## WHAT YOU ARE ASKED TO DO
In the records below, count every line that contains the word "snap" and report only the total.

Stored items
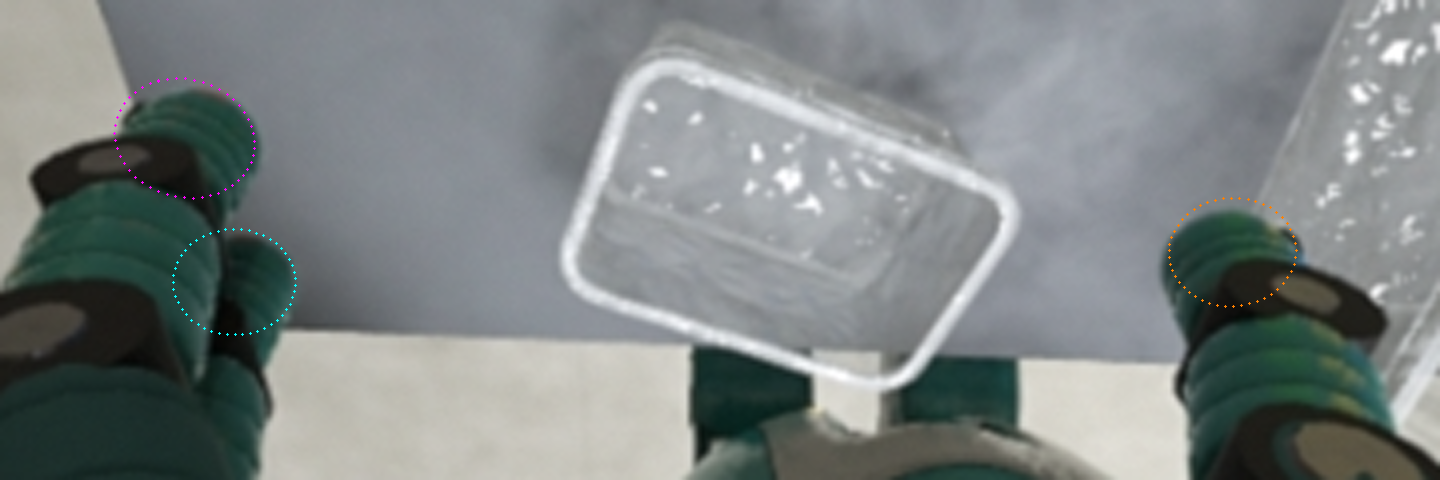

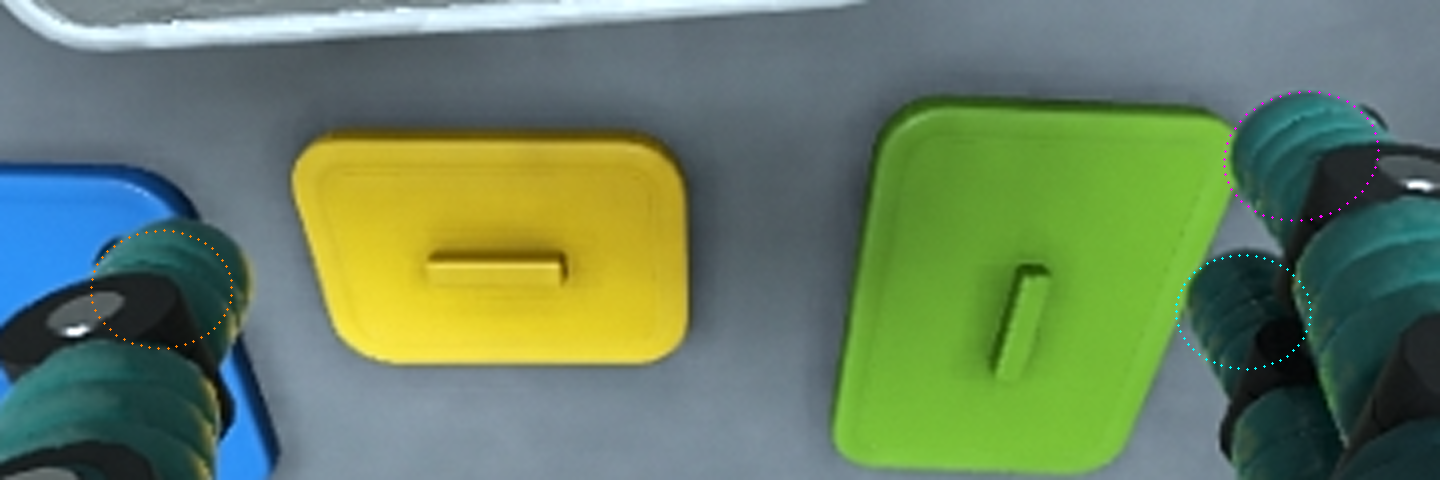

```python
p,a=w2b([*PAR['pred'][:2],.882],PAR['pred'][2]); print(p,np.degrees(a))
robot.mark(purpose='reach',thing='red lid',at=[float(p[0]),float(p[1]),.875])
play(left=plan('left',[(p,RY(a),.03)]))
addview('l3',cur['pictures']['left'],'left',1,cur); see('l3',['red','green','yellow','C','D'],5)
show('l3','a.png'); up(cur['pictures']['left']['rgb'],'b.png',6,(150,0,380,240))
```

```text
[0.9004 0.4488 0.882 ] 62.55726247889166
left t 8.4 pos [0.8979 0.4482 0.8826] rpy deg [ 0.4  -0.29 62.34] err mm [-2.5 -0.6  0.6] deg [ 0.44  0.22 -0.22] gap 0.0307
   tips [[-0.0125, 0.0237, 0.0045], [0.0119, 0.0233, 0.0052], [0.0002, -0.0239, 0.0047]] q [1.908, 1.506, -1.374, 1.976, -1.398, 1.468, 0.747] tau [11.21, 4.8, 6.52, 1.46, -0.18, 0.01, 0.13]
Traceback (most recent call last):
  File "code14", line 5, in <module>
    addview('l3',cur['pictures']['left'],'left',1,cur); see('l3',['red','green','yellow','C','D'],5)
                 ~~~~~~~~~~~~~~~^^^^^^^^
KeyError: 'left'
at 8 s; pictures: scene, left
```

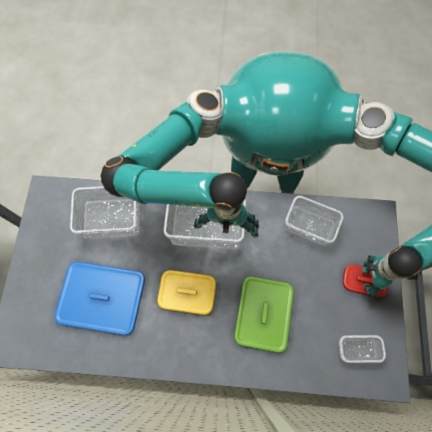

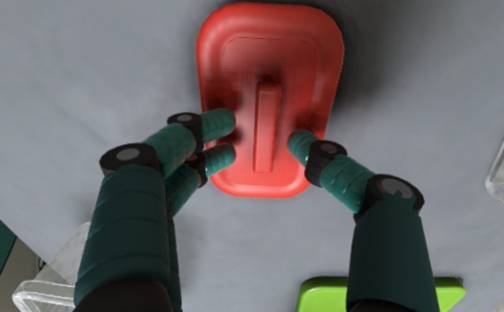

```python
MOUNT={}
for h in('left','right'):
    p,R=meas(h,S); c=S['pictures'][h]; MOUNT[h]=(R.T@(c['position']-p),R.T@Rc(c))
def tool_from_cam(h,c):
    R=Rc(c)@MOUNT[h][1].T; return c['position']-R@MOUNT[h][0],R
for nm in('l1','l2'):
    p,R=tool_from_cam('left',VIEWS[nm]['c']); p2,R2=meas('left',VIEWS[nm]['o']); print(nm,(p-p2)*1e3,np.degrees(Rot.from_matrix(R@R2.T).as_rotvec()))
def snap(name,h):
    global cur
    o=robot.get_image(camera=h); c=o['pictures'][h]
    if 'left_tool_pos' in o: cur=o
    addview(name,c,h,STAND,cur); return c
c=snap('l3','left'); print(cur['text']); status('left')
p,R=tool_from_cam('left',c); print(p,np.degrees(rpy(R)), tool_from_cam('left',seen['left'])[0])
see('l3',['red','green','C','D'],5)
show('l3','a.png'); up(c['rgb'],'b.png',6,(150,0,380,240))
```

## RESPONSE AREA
2